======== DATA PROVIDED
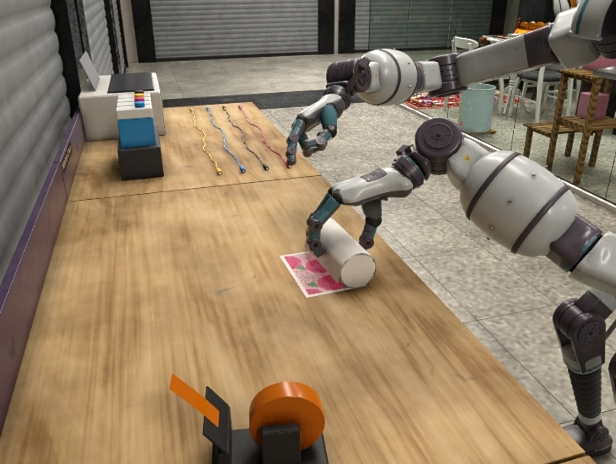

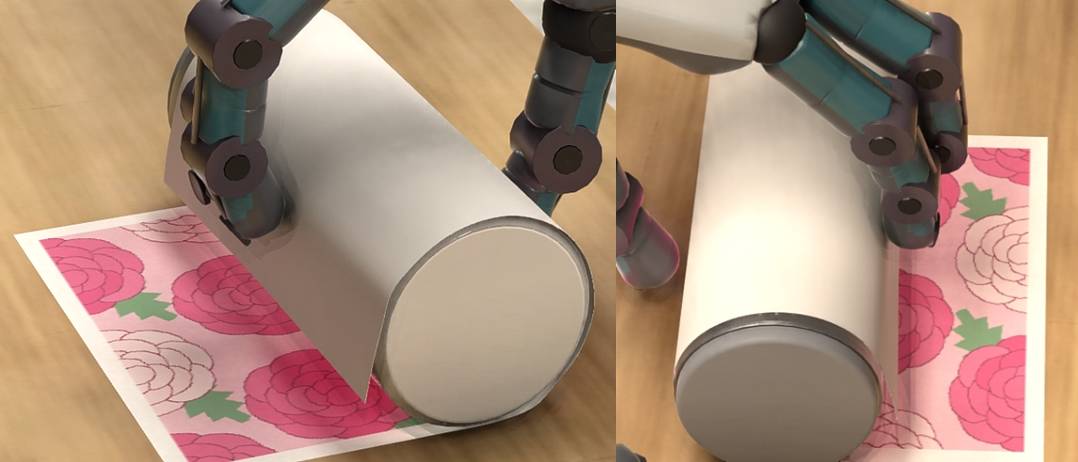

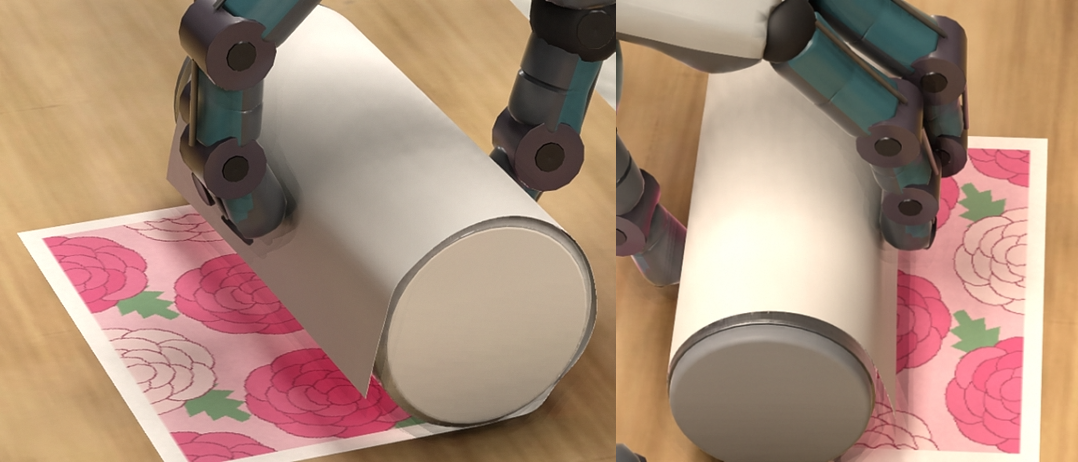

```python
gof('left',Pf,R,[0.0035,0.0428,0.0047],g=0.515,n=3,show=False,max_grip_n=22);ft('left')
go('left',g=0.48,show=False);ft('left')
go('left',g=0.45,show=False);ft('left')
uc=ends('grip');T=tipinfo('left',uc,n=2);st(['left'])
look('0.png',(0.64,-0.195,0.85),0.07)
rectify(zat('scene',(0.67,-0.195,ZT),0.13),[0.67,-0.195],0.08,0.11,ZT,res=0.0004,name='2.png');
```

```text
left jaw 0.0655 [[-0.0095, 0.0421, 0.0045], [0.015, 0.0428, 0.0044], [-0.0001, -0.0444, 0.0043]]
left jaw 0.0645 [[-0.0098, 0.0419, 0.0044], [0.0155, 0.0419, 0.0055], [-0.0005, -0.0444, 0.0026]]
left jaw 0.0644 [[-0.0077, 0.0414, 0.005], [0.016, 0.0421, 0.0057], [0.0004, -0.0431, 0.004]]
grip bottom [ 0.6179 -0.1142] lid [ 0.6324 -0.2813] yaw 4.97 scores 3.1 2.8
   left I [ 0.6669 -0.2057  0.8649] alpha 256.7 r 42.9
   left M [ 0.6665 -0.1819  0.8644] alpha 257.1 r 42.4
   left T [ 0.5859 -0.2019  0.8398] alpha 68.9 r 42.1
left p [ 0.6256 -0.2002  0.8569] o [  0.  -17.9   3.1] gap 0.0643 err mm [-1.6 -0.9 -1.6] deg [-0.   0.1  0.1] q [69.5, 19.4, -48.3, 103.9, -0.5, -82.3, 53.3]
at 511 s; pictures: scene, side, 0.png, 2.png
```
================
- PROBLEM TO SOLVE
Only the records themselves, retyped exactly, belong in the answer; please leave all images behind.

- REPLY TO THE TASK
```python
gof('left',Pf,R,[0.0035,0.0428,0.0047],g=0.515,n=3,show=False,max_grip_n=22);ft('left')
go('left',g=0.48,show=False);ft('left')
go('left',g=0.45,show=False);ft('left')
uc=ends('grip');T=tipinfo('left',uc,n=2);st(['left'])
look('0.png',(0.64,-0.195,0.85),0.07)
rectify(zat('scene',(0.67,-0.195,ZT),0.13),[0.67,-0.195],0.08,0.11,ZT,res=0.0004,name='2.png');
```

```text
left jaw 0.0655 [[-0.0095, 0.0421, 0.0045], [0.015, 0.0428, 0.0044], [-0.0001, -0.0444, 0.0043]]
left jaw 0.0645 [[-0.0098, 0.0419, 0.0044], [0.0155, 0.0419, 0.0055], [-0.0005, -0.0444, 0.0026]]
left jaw 0.0644 [[-0.0077, 0.0414, 0.005], [0.016, 0.0421, 0.0057], [0.0004, -0.0431, 0.004]]
grip bottom [ 0.6179 -0.1142] lid [ 0.6324 -0.2813] yaw 4.97 scores 3.1 2.8
   left I [ 0.6669 -0.2057  0.8649] alpha 256.7 r 42.9
   left M [ 0.6665 -0.1819  0.8644] alpha 257.1 r 42.4
   left T [ 0.5859 -0.2019  0.8398] alpha 68.9 r 42.1
left p [ 0.6256 -0.2002  0.8569] o [  0.  -17.9   3.1] gap 0.0643 err mm [-1.6 -0.9 -1.6] deg [-0.   0.1  0.1] q [69.5, 19.4, -48.3, 103.9, -0.5, -82.3, 53.3]
at 511 s; pictures: scene, side, 0.png, 2.png
```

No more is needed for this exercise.